Agora, a Casa da Cultura Digital tem três anos. Parece muito mais.

Talvez a melhor definição para o que construímos seja “laboratório de vivências”. Nesse triênio, muita gente nova entrou, gente saiu e voltou, mudou de posição, resolveu abrir ou fechar seu “negócio”. Na CCD, projetos pululam e as relações horizontais grassam. Nos corredores, espaços livres, redes (de tear), cadeiras e mesas, pessoas trabalham e produzem. Na cozinha comunitária, é comum as pessoas se reunirem e conversarem enquanto preparam o próprio café. Em cima da geladeira, um balde recebe as contribuições voluntárias destinadas a renovar o estoque de cerveja.

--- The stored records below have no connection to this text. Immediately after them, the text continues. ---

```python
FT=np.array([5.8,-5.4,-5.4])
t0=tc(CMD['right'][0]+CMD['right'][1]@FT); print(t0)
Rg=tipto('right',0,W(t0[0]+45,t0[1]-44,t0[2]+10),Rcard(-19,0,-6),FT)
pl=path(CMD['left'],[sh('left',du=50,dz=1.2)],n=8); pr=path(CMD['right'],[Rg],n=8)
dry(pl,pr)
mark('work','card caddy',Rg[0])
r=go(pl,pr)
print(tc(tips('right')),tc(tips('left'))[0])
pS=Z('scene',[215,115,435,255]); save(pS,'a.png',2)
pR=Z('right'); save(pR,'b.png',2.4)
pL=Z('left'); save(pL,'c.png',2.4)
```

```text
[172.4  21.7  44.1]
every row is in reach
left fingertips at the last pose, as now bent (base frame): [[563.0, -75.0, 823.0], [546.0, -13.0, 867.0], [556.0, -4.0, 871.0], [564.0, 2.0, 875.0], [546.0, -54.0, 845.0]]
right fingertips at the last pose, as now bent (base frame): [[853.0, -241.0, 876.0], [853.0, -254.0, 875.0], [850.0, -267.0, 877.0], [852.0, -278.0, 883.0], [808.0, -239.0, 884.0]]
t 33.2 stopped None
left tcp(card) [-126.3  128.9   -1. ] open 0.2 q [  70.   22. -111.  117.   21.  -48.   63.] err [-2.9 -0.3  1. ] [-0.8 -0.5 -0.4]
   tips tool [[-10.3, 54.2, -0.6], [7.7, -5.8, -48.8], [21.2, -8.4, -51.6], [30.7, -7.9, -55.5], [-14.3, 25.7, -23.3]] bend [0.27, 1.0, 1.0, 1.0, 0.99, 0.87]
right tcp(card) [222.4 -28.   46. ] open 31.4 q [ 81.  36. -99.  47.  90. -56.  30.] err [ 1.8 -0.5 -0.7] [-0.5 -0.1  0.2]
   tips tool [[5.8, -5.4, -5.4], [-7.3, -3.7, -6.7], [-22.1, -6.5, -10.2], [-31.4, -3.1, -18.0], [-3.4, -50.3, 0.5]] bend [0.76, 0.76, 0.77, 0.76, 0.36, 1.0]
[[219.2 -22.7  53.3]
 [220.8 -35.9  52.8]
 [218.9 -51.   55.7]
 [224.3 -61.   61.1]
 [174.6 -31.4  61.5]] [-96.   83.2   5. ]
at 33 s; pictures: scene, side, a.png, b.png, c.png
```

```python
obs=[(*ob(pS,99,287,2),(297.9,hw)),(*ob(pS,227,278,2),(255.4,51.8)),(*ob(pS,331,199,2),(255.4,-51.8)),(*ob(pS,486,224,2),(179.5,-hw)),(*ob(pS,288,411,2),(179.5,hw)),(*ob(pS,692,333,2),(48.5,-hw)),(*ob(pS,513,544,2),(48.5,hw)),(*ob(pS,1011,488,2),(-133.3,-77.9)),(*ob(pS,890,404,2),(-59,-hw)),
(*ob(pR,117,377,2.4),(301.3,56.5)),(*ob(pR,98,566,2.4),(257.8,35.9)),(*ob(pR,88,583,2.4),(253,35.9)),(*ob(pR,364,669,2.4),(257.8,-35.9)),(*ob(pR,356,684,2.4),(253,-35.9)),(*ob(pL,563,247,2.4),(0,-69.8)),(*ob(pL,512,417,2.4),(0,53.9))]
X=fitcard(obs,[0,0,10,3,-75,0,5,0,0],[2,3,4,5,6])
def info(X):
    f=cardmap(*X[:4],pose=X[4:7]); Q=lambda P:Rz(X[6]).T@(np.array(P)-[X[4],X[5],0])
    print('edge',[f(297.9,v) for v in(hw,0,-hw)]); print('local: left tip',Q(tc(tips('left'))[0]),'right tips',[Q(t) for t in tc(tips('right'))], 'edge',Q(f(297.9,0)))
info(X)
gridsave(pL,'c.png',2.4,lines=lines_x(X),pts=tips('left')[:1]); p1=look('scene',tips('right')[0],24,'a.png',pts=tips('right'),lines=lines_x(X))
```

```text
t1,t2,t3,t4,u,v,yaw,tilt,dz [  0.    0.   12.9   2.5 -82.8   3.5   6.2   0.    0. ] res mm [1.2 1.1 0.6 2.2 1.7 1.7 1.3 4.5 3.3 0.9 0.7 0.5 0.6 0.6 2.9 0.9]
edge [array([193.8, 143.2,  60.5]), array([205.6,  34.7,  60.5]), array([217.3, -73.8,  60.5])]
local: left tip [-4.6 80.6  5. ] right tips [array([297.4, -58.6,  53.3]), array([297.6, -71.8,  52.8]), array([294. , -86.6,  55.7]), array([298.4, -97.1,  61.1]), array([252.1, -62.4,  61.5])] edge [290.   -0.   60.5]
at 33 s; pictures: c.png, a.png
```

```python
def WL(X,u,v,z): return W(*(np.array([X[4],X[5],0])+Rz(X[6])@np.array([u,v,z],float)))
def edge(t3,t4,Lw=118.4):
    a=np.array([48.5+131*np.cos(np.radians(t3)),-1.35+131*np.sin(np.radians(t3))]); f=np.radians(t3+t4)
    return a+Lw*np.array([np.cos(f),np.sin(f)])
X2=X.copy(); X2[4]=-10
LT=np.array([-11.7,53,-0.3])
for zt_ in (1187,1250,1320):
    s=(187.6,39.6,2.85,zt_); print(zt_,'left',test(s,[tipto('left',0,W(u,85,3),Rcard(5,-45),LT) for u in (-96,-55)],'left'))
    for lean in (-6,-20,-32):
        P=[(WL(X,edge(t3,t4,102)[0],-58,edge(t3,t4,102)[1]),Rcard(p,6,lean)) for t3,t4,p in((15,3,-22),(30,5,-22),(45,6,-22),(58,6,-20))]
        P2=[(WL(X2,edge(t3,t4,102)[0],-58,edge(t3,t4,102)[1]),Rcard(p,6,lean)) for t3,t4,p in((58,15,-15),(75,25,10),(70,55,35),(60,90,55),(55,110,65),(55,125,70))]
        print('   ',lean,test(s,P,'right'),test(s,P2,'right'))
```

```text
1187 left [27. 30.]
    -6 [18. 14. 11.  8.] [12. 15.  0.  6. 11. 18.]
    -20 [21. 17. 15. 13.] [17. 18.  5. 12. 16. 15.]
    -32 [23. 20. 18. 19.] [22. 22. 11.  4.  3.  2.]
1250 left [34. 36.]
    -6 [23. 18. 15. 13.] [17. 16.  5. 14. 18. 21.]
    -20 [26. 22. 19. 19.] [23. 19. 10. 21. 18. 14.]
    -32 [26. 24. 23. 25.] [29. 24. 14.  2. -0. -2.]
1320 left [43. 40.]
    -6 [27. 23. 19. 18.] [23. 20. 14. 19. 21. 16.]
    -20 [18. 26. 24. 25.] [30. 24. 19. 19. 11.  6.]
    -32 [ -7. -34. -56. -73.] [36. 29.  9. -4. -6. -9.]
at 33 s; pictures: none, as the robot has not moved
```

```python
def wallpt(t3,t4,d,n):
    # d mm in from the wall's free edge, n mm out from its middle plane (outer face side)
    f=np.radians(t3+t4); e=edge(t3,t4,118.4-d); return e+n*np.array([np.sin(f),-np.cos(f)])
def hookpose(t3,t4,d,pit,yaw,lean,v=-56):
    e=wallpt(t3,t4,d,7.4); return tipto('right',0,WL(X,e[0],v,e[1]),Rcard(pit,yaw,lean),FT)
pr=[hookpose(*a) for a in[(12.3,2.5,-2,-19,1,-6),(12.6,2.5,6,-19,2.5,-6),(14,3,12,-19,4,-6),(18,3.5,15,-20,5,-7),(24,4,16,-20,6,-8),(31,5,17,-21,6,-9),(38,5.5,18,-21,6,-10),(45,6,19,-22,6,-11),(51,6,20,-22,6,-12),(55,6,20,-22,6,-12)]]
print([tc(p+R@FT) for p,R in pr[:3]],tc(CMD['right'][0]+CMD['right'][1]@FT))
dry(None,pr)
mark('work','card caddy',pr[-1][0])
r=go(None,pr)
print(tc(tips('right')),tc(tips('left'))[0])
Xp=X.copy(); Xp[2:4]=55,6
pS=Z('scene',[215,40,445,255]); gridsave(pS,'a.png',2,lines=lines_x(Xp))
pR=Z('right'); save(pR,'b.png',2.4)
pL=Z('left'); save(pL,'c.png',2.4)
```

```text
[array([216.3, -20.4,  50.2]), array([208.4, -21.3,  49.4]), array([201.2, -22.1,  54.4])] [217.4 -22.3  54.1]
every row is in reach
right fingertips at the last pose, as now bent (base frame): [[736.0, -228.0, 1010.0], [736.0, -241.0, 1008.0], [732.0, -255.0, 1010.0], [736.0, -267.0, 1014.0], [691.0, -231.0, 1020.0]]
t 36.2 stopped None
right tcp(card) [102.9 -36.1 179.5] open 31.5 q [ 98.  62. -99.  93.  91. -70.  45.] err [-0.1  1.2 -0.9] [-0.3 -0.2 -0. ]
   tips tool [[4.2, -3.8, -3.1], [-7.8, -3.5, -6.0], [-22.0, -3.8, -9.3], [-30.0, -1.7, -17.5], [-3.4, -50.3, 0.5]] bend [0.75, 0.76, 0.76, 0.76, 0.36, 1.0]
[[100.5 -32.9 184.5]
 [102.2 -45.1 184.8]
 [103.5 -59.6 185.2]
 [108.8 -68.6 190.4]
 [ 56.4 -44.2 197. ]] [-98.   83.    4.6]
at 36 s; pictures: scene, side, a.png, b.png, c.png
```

Não seria possível definir a Casa da Cultura Digital exclusivamente como um espaço de trabalho, ou de formação, ou de articulação. A CCD é tudo isso, porque justamente permite a construção de uma outra forma de viver, ou seja, de cada um se relacionar com o tempo específico de sua existência.

Estamos em busca de uma ética da colaboração. Este é um dos princípios essenciais do software livre, que é o movimento matriz das organizações de cultura livre. Um dos desafios que está colocado para a Casa da Cultura Digital neste momento é, justamente, o de sistematizar sua experiência, colocar na pauta as notas dessa sinfonia, escrita pelo improviso, numa profusão de instrumentos em compasso distintos.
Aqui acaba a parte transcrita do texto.